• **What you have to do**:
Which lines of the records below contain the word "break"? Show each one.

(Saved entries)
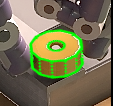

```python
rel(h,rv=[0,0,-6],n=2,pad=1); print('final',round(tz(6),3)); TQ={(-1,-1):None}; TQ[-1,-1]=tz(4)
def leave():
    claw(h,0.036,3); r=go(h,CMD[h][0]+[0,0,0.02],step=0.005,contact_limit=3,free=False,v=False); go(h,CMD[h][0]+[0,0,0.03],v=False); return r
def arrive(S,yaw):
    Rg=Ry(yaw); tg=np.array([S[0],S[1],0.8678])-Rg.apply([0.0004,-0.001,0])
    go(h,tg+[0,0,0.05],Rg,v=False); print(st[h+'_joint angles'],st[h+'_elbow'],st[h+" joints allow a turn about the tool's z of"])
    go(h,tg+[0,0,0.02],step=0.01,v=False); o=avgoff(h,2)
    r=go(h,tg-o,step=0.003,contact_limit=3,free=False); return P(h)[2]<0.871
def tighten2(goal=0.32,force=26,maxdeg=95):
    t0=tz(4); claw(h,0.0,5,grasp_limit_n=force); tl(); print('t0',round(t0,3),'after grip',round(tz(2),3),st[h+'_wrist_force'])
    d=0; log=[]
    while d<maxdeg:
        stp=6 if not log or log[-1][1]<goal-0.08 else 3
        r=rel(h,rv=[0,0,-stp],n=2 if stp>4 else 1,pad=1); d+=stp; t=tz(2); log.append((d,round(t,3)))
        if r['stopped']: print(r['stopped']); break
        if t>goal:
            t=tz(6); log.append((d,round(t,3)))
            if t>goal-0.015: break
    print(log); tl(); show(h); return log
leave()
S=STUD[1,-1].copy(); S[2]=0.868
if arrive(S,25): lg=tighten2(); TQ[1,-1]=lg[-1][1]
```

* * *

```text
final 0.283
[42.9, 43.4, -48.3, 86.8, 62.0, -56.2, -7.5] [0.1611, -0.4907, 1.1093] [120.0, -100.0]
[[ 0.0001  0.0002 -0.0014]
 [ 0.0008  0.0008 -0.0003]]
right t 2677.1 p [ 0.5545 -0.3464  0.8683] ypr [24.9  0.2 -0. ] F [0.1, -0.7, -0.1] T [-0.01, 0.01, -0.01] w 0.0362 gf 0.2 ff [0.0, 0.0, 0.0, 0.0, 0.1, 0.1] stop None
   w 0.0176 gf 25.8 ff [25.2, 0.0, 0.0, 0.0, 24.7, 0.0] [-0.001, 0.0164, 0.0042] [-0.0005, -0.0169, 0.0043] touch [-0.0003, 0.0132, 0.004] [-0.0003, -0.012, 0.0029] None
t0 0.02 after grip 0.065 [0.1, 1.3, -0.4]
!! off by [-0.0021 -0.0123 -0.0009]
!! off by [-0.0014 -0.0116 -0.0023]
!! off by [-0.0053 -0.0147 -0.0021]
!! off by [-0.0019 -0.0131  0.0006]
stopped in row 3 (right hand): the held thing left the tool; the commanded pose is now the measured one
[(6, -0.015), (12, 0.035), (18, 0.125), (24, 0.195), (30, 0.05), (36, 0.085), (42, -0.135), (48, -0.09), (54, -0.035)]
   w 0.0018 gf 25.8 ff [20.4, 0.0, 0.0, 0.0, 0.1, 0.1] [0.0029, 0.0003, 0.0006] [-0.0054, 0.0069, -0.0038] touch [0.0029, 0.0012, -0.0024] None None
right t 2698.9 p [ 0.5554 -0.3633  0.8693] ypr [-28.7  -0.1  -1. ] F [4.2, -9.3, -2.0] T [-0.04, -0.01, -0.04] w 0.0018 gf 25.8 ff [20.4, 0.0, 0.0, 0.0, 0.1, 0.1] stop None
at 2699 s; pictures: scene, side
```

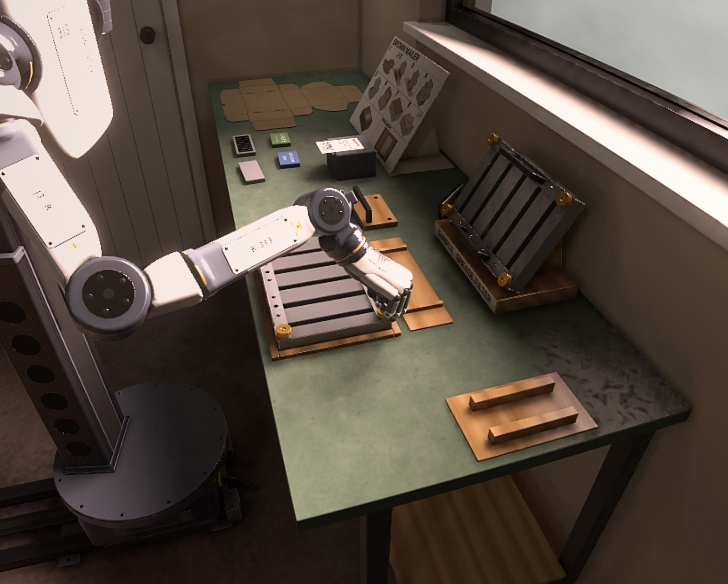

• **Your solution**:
        if r['stopped']: print(r['stopped']); break
            if t>goal-0.015: break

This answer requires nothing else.